1. Treasurer must remit investment interest to general fund (98.13)

Similar to a proviso in the Senate budget, this is a good example of appearing to meet the constitutional threshold for germaneness. It would direct the state treasurer to transfer all earnings and interest from the investment of public dollars into the state’s general fund – a requirement already spelled out in current law.

The House added clarifying language allowing the treasurer to pay fees, expenses, salaries and other investment costs out of the investment earnings. The appropriation of public money to a specific fund/purpose is the sole purview of the General Assembly, as well as the specific purpose of the appropriations bill, and this proviso appears to do only that.

 

2. Allowing formerly retired state employees to simultaneously draw salaries and pension benefits (117.154 and 108.16)

This pair of provisos would allow retired state employees to return to work while still drawing pension benefits. Proviso 117.154 would only apply to law enforcement officers who agree to work as school resource officers in “critical needs” areas, while Proviso 108.16 would apply to all state employees in the South Carolina Retirement System and the Police Officers Retirement System.

Lawmakers have already tried this approach with a teacher incentive program. It was largely responsible for running up the state’s massive pension deficit, and in 2012 lawmakers passed a law to phase out the program, completely ending it by June 30 of this year. It is unclear why lawmakers would return to a program proven to have such disastrous consequences rather than simply increasing pay for school resource officers.

 

3. Creating a “Workforce Pathways” grant program (117.156)

This proviso would create a $2.6 million grant program for technical colleges offering “Pathways programs.” These programs are a workforce development tool meant to facilitate the funneling of students into industry sectors selected by a state board. The grant fund was originally proposed in a separate bill passed last year by the House, but which stalled in Senate committee. While a case could be made for germaneness to the budget, as this deals with the appropriation of revenue, a major scholarship program should not be created via proviso, particularly when that program has failed to pass on its own merits through the proper legislative process.

Moreover, the program itself represents a highly questionable expenditure of funds. The biggest hindrance to employment is not the lack of government-subsidized programs. Licensing, regulatory, and tax reform would do much more to stimulate the economy and open new doors for opportunity without costing the taxpayer.

 

4. Energy-related provisos

Despite the fact that multiple energy-related bills have advanced through the legislative process and are eligible for consideration in special session this summer, lawmakers inserted several energy-related provisos into the state budget.

Proviso 72.1 would delay the Public Service Commission’s (PSC) final ruling on who pays for V.C. Summer and the proposed SCANA/Dominion merger until November 1, 2018. This language comes from S.954, which is currently in conference committee.

Proviso 73.5 would define terms in the Base Load Review Act (BLRA) in an attempt to retroactively place parameters on the law that forced ratepayers to back SCANA’s debt for the nuclear project.

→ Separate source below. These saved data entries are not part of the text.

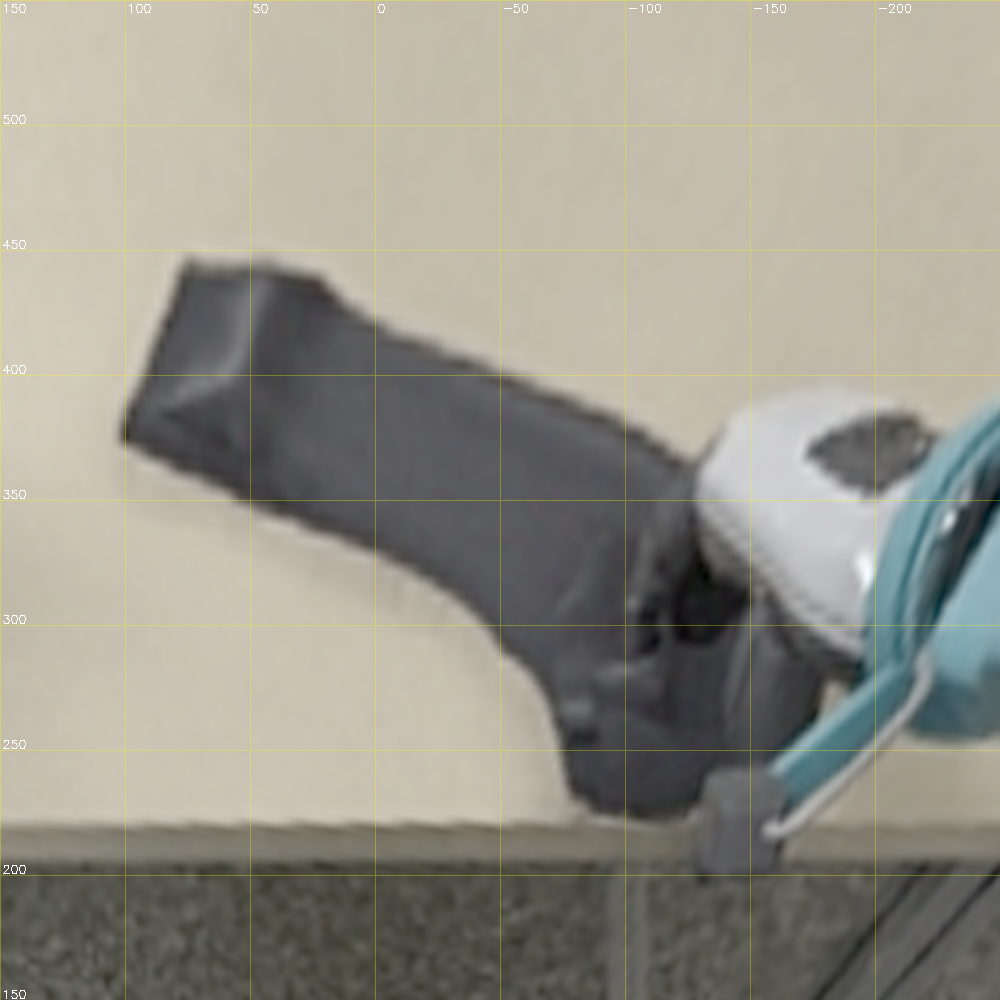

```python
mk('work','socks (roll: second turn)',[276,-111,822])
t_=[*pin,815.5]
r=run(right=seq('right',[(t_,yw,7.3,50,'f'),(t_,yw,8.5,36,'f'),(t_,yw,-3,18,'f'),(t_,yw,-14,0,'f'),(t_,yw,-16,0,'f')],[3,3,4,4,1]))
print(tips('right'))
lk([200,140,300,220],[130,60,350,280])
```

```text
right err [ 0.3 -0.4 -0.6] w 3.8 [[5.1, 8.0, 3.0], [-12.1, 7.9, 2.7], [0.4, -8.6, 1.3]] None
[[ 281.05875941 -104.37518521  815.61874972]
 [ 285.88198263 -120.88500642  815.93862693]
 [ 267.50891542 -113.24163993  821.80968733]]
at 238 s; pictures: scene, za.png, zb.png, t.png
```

This language comes from H.4375, which is also in conference committee.

Proviso 72.2 would require the PSC to force utilities to consider a variety of potential power resources (including customer-based solar) when they are cost-effective, and to implement cost savings where possible.

Policy questions aside, all three of these provisos are regulatory rather than fiscal in nature, and are therefore in direct conflict with the Court’s constitutionality test.

 

5. Increasing the cap on customer-based solar generation (117.157)

This proviso would increase the cap regulating how many customers can install home-based solar panels. Current law limits customer-based solar generation (known as “net metering”) to 2% of a utility’s overall power generation, and this proviso would double that cap. It also creates a study committee tasked with developing permanent policy recommendations for net metering.

This proviso follows a bill that failed in the House, which would have completely removed the net metering cap. Much like the previous energy provisos, it does not directly relate to the appropriation of revenue and therefore fails the one-subject constitutionality test.

 

6. Reducing debt service payments in favor of other projects (112.1)

This proviso would reduce the state’s debt service payments to the minimum amount required, and spend the rest on a new State Law Enforcement Division (SLED) lab ($54 million), port permitting ($5 million), and correctional facility security upgrades ($8.3 million). Another budget proviso (112.2) would loan the Ports Authority up to $50 million from excess debt service funds.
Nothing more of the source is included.